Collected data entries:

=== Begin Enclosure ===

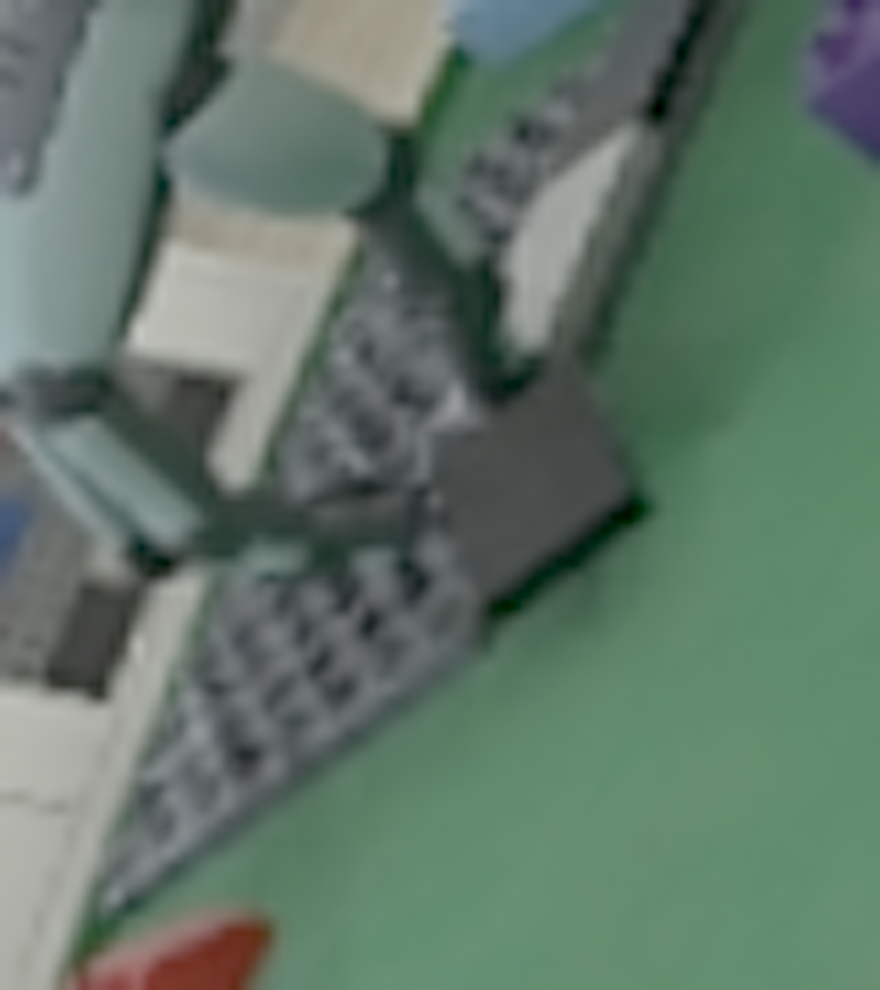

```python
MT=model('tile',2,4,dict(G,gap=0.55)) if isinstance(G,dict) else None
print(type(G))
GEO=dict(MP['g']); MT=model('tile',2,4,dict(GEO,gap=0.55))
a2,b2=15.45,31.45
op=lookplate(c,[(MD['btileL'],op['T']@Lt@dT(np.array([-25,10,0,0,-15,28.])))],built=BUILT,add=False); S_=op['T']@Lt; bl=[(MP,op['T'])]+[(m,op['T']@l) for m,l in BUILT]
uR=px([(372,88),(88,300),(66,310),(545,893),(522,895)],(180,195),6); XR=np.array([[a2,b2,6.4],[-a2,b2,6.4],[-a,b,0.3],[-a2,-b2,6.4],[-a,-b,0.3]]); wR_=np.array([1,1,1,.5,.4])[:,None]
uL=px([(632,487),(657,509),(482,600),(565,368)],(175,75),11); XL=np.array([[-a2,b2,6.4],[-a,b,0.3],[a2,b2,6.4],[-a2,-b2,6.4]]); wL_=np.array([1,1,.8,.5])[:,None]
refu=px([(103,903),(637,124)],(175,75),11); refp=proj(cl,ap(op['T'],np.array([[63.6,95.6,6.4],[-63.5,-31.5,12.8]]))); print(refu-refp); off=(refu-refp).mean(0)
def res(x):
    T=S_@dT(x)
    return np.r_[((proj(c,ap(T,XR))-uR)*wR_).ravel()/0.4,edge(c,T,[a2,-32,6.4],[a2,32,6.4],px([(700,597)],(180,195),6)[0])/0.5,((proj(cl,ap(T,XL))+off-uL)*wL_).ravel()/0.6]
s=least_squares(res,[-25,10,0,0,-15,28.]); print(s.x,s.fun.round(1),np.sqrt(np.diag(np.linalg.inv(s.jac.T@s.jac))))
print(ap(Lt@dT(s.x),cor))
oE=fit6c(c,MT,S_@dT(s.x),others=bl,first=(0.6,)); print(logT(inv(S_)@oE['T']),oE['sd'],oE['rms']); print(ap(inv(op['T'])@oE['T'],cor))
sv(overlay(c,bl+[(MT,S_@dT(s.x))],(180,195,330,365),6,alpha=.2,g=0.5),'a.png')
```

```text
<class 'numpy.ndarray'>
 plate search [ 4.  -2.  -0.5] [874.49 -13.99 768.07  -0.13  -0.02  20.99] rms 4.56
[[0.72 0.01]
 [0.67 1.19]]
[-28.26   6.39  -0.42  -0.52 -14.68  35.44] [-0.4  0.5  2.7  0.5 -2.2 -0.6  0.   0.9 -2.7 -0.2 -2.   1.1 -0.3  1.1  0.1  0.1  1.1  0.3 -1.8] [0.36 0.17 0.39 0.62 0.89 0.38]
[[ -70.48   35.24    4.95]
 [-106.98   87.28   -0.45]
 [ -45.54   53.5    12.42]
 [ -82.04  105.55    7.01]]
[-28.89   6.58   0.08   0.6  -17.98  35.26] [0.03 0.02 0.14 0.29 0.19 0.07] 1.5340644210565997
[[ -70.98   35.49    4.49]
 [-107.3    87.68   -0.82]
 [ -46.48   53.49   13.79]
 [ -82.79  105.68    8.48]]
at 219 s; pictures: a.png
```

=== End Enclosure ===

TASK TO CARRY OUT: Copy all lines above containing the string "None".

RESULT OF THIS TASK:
MT=model('tile',2,4,dict(G,gap=0.55)) if isinstance(G,dict) else None
uR=px([(372,88),(88,300),(66,310),(545,893),(522,895)],(180,195),6); XR=np.array([[a2,b2,6.4],[-a2,b2,6.4],[-a,b,0.3],[-a2,-b2,6.4],[-a,-b,0.3]]); wR_=np.array([1,1,1,.5,.4])[:,None]
uL=px([(632,487),(657,509),(482,600),(565,368)],(175,75),11); XL=np.array([[-a2,b2,6.4],[-a,b,0.3],[a2,b2,6.4],[-a2,-b2,6.4]]); wL_=np.array([1,1,.8,.5])[:,None]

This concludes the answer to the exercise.